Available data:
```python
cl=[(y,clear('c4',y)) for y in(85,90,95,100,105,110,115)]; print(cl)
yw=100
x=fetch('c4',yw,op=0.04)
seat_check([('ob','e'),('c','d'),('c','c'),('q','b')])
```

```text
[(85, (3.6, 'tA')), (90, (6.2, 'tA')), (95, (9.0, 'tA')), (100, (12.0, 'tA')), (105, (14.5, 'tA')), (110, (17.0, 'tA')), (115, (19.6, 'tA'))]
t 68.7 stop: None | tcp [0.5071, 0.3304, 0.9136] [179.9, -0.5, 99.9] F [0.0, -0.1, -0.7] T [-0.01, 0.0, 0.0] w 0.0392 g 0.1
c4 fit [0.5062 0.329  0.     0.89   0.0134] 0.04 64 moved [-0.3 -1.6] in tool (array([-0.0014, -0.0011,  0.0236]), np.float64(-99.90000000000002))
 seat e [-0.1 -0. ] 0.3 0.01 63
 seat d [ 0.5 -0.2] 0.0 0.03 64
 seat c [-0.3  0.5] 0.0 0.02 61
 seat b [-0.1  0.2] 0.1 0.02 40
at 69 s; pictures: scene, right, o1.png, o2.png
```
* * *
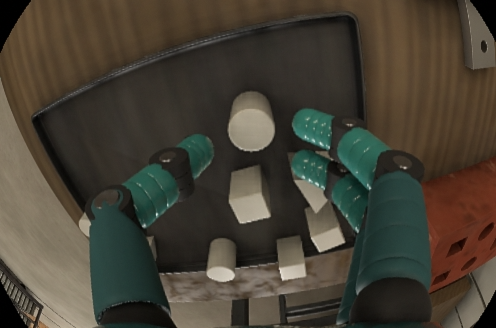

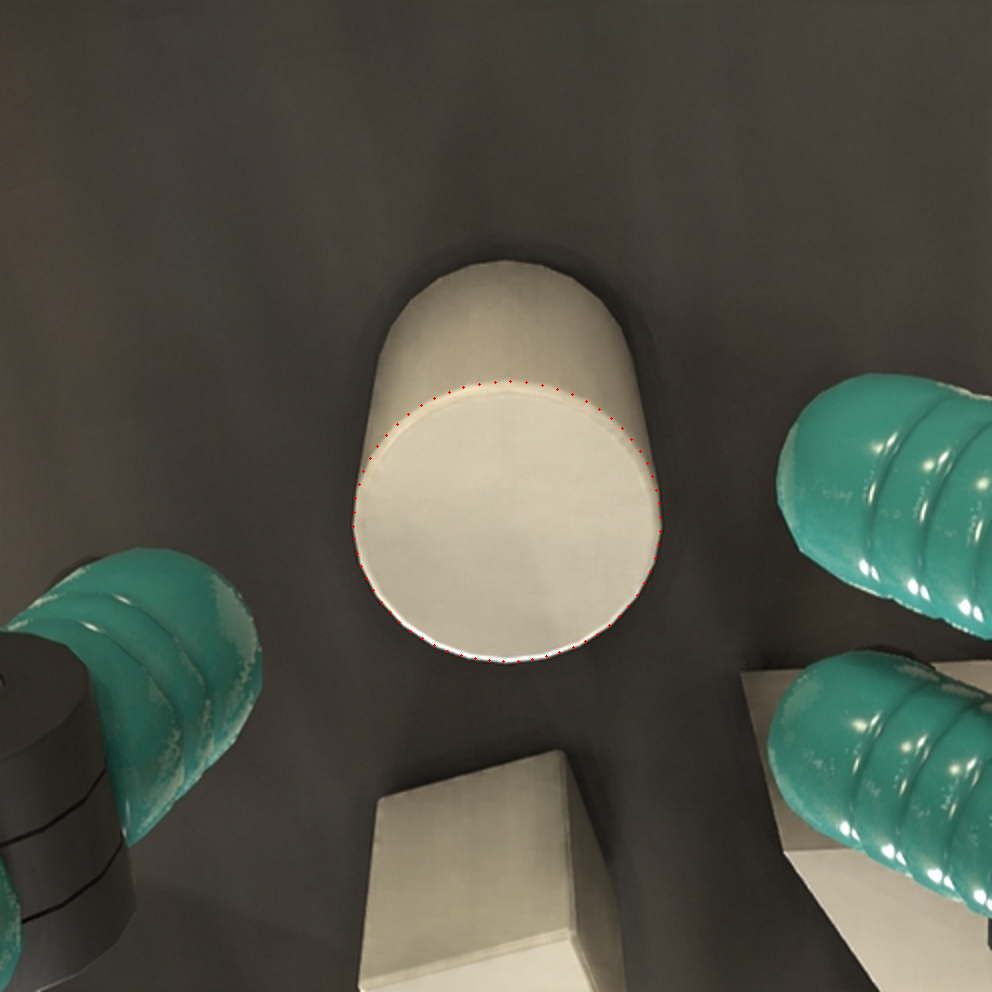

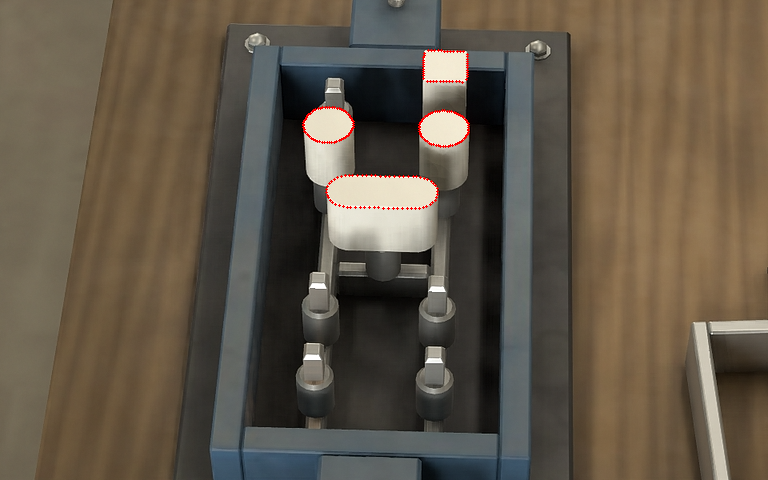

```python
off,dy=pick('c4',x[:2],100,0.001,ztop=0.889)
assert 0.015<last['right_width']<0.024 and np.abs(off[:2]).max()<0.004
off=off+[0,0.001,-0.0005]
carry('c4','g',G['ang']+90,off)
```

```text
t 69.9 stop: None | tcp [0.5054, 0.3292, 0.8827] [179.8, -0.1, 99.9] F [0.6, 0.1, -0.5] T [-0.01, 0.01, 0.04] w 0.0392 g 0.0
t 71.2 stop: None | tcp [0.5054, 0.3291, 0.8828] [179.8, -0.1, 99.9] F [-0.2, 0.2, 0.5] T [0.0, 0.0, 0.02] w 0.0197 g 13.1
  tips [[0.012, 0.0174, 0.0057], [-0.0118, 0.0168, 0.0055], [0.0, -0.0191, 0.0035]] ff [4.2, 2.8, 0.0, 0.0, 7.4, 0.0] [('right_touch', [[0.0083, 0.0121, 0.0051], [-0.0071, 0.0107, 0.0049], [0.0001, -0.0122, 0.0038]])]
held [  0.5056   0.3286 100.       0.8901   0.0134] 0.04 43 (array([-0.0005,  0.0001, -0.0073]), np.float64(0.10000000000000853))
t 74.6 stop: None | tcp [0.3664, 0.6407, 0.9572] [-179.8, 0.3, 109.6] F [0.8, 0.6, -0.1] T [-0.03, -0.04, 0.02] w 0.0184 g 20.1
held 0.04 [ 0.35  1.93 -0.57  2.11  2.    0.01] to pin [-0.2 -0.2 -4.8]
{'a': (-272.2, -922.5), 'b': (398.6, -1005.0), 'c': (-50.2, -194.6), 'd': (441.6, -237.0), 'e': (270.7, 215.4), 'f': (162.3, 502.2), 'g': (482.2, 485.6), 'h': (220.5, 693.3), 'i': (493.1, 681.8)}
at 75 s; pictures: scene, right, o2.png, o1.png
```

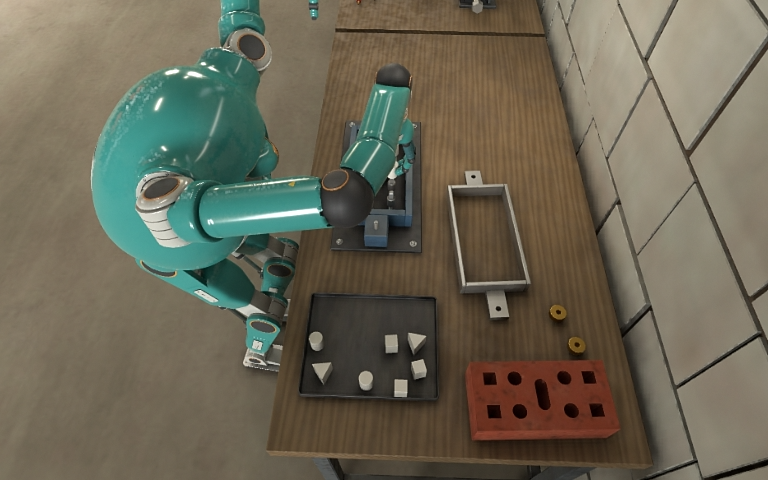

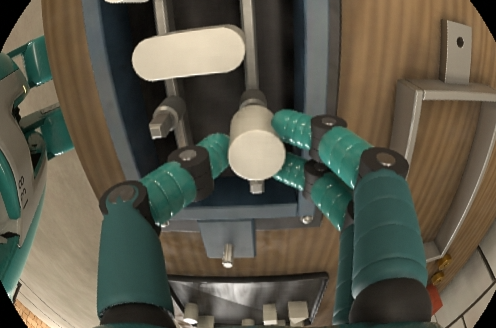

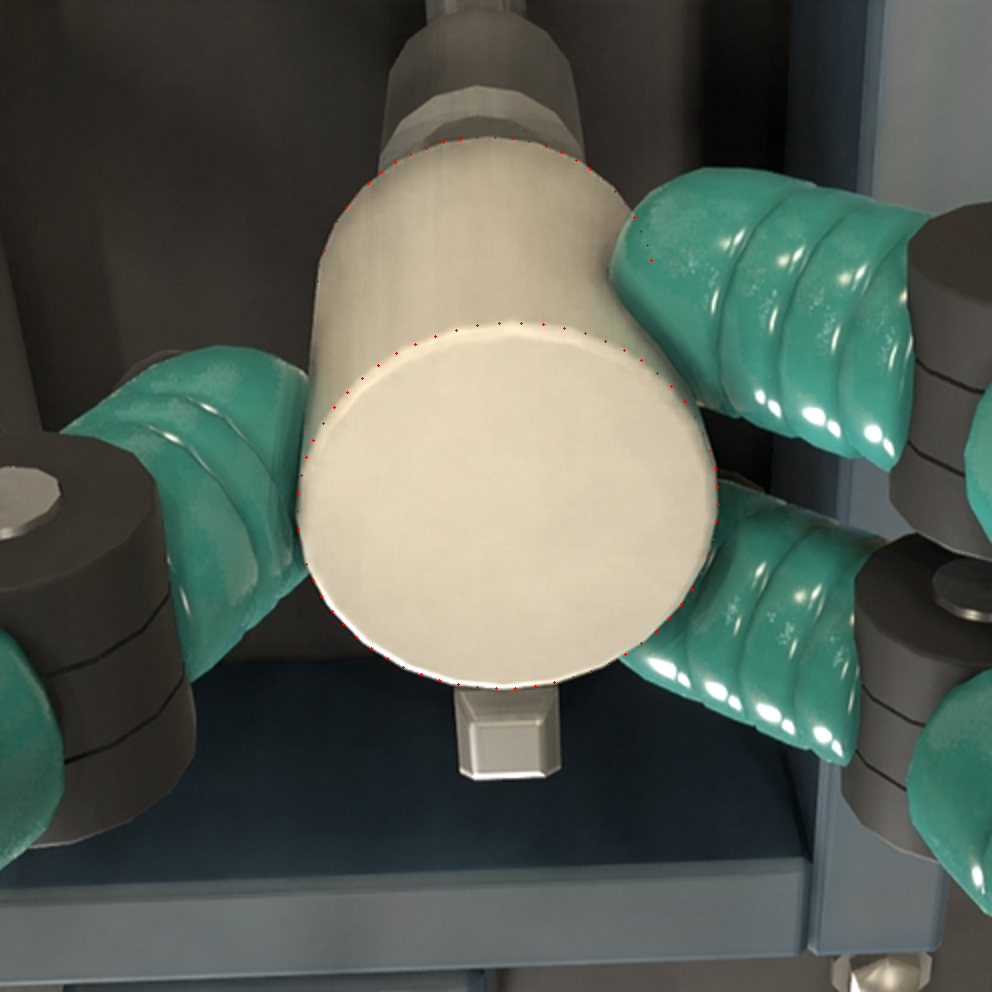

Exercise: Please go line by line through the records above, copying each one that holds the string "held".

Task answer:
held [  0.5056   0.3286 100.       0.8901   0.0134] 0.04 43 (array([-0.0005,  0.0001, -0.0073]), np.float64(0.10000000000000853))
held 0.04 [ 0.35  1.93 -0.57  2.11  2.    0.01] to pin [-0.2 -0.2 -4.8]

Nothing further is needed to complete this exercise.